ABD'deki müesses nizam adeta can çekişiyor. Küreselci Sorosçularla sembolize edilen Amerikan derin devletinin manivelası konumundaki bürokratik oligarşi ile hukuk devletinin temsilcisi seçilmiş Başkan Donald Trump arasındaki savaş artık ABD için en büyük ulusal güvenlik sorunu haline gelmiş durumda. Bir bakıma dünya ile savaşı bırakan yankiler birbirleriyle savaşa tutuştu. Bu tespiti yapan kurum ise bizzat Amerikan Savunma Bakanlığı Pentagon.
Şubat 2018 tarihinde yayımlanan Pentagon imzalı Ulusal Güvenlik Stratejisi Raporu'nda aynen şu ifade kullanılmıştı...
"Şu an Amerikan ulusal güvenliği için en büyük tehdit ve öncelik terörizm değil, devlet içi stratejik rekabettir"
Neredeyse herkes Amerikalılar için en büyük güvenlik tehdidinin artık ne Rusya ne Çin ne de DEAŞ olduğunda hemfikir. İronik ama gerçek. Dünya için küresel kaos kaynağına dönüşen ABD yılanı bu kez kendini sokmaya başladı. Zaten bu yüzden 'Savaşı eve getiren Trump'ın başka bir ülkeye saldırmasına gerek kalmadı' deniliyor.
Trump'ın 3 Kasım 2020 seçimlerinde favori görünmesi Amerika'daki statükocuları adeta çıldırtıyor. Demokrat Partililer, 'vatana ihanet ve başkanlık yetkilerini kötüye kullanmakla' suçladıkları Trump hakkında son kozları olan azil sürecini de masaya sürdü.
Ne var ki buradan bir sonuç almaları çok zor. Zira bir çağ kapanıyor. Neo-liberal emperyalistlerle Jeff Bezos, George Soros ve Amerikalı milyarder kardeşler David ve Charles Koch'un finanse ettiği Yahudi lobisine yakın medya, akademi ve derin devlet mekanizması Donald Trump'ın neyi sembolize ettiğini hala kavrayabilmiş değiller.

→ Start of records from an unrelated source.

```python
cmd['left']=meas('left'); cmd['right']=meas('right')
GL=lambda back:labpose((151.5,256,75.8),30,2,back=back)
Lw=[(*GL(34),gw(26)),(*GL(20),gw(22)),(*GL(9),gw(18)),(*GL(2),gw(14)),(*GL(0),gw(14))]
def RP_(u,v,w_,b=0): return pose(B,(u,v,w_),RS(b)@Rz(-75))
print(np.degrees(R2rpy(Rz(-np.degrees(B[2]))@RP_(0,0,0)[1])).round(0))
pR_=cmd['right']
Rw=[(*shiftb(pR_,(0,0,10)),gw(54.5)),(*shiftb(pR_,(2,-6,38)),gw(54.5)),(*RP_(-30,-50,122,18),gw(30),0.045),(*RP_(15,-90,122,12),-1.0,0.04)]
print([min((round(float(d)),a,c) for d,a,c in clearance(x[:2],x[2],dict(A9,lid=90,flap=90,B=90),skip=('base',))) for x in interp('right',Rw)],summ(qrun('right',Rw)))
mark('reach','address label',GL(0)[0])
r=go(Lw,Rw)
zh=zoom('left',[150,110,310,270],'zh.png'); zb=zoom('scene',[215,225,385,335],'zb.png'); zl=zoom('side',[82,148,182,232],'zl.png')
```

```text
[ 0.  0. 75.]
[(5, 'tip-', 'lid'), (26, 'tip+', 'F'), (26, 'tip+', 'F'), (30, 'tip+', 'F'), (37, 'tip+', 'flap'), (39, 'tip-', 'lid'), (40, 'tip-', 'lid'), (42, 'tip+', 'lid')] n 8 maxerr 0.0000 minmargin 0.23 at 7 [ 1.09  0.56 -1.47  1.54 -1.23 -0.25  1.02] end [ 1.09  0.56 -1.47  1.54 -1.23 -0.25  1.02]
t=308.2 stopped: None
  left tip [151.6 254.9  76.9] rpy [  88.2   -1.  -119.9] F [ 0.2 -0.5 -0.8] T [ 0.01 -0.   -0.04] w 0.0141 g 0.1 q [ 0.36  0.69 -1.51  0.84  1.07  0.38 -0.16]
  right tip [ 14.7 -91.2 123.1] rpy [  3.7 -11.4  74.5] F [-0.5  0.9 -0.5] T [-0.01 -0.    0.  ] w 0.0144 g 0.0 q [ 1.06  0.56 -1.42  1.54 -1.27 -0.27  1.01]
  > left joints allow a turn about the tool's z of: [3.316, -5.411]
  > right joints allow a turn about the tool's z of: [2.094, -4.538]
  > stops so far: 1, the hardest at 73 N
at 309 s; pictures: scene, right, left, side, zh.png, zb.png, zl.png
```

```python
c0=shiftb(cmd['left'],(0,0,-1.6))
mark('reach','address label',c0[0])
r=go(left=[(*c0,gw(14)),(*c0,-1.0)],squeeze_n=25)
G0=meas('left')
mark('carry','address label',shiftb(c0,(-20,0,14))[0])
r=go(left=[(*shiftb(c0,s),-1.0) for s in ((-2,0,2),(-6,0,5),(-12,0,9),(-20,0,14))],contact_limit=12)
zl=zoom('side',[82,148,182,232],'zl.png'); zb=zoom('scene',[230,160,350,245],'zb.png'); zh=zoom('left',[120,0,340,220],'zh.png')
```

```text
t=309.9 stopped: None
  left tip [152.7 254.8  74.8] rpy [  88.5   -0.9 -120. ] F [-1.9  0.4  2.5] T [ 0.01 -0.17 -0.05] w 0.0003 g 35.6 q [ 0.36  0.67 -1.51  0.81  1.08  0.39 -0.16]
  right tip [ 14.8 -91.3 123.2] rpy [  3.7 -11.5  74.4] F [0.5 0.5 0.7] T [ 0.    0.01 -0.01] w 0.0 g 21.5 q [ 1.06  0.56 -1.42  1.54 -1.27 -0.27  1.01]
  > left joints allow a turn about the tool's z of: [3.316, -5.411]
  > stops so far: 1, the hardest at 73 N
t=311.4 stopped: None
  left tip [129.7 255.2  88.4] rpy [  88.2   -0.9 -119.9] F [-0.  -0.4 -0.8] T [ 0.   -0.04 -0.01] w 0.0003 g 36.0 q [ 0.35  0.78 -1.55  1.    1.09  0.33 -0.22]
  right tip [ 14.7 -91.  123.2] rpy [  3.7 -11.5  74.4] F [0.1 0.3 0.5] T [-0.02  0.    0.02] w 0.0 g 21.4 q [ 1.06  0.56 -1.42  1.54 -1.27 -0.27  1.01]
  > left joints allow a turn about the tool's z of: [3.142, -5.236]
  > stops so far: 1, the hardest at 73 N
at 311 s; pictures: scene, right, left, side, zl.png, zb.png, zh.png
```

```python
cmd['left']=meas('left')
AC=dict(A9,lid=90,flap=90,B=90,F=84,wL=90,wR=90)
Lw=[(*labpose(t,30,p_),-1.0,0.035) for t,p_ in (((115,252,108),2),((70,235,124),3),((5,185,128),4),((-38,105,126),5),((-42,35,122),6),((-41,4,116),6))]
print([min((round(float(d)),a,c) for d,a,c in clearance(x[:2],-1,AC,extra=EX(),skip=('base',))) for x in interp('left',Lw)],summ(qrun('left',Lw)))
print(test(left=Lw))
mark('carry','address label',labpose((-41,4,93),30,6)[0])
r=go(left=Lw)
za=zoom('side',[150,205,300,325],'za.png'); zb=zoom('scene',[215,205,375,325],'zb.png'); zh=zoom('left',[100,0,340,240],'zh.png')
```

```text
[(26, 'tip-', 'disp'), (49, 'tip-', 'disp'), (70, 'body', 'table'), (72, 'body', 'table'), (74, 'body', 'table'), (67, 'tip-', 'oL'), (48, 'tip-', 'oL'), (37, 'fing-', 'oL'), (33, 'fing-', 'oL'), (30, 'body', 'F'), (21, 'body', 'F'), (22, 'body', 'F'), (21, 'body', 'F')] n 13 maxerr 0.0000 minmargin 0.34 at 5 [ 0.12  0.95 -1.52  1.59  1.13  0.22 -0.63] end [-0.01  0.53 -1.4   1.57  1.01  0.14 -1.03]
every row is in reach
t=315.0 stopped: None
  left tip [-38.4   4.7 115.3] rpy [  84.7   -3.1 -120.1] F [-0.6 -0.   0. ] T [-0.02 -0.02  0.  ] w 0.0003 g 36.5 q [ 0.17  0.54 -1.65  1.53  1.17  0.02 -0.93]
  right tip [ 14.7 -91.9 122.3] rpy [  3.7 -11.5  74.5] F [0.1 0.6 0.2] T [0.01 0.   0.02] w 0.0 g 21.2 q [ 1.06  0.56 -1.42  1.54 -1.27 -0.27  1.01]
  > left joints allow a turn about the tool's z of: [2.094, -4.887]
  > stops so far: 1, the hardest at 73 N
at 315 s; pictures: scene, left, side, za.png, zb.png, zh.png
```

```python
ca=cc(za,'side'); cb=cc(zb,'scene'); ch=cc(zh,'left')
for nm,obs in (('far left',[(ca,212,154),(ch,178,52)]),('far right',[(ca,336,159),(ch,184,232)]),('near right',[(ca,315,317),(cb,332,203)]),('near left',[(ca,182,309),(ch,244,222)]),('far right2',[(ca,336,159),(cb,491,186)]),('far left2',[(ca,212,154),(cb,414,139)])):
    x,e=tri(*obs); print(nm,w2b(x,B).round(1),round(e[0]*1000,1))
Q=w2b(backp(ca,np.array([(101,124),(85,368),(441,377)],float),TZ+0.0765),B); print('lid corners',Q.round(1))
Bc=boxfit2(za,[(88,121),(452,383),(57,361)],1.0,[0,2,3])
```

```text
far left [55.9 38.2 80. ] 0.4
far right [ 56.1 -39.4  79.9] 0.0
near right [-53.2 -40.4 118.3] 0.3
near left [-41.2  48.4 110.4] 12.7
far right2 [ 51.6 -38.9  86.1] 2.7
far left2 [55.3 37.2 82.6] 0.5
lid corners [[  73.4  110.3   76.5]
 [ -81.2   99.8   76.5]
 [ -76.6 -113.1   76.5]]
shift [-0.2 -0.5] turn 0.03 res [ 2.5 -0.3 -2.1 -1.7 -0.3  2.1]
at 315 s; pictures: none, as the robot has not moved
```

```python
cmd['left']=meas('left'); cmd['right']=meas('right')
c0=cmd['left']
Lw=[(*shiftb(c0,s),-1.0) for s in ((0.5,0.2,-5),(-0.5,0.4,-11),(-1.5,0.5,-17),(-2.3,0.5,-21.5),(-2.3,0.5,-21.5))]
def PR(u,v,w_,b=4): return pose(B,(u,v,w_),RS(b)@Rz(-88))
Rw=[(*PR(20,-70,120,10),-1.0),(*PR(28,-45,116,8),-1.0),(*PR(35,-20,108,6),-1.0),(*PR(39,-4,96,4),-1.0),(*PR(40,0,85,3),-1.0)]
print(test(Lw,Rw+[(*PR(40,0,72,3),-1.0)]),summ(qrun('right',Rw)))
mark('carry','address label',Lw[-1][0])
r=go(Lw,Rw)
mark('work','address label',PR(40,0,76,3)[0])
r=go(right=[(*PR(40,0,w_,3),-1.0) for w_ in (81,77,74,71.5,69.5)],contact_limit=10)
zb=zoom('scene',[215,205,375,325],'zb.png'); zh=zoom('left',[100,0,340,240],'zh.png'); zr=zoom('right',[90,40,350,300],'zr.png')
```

Gerçekte olan Amerikan imparatorluğunun çöküşüdür. Ne var ki Trump bu kaçınılmaz sonu hızlandırmaktan başka bir şey yapamıyor, yapamaz da!
ABD'nin yaklaşan bu kıyametten kaçınmak için Trump'dan daha makul bir seçeneği de yoktu zaten.
***
Bu anlamda nereden bakılırsa bakılsın Trump ile özleşleşen dönem Imperium Americana için sonun başlangıcıdır.